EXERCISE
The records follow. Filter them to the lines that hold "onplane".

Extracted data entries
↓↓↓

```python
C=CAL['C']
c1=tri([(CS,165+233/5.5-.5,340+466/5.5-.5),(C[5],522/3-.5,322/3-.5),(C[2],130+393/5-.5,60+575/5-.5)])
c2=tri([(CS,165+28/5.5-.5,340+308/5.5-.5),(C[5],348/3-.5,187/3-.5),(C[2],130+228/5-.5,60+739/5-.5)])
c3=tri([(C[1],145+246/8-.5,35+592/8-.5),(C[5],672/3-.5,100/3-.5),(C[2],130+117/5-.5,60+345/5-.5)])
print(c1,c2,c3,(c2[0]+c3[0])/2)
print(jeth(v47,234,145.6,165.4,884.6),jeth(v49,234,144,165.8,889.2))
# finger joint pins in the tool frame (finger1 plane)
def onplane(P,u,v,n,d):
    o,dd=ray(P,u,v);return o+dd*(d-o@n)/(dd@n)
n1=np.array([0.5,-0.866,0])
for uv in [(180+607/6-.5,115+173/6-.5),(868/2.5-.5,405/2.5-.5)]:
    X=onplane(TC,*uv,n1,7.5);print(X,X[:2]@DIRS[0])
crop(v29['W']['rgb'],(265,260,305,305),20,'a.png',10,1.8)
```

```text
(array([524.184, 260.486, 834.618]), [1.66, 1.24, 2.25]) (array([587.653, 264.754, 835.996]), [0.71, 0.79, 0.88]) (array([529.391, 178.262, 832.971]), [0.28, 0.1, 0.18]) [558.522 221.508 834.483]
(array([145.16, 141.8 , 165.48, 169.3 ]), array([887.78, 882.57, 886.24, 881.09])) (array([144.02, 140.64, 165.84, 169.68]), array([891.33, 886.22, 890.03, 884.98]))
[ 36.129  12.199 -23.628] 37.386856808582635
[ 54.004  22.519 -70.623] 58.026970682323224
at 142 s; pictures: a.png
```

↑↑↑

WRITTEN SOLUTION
def onplane(P,u,v,n,d):
    X=onplane(TC,*uv,n1,7.5);print(X,X[:2]@DIRS[0])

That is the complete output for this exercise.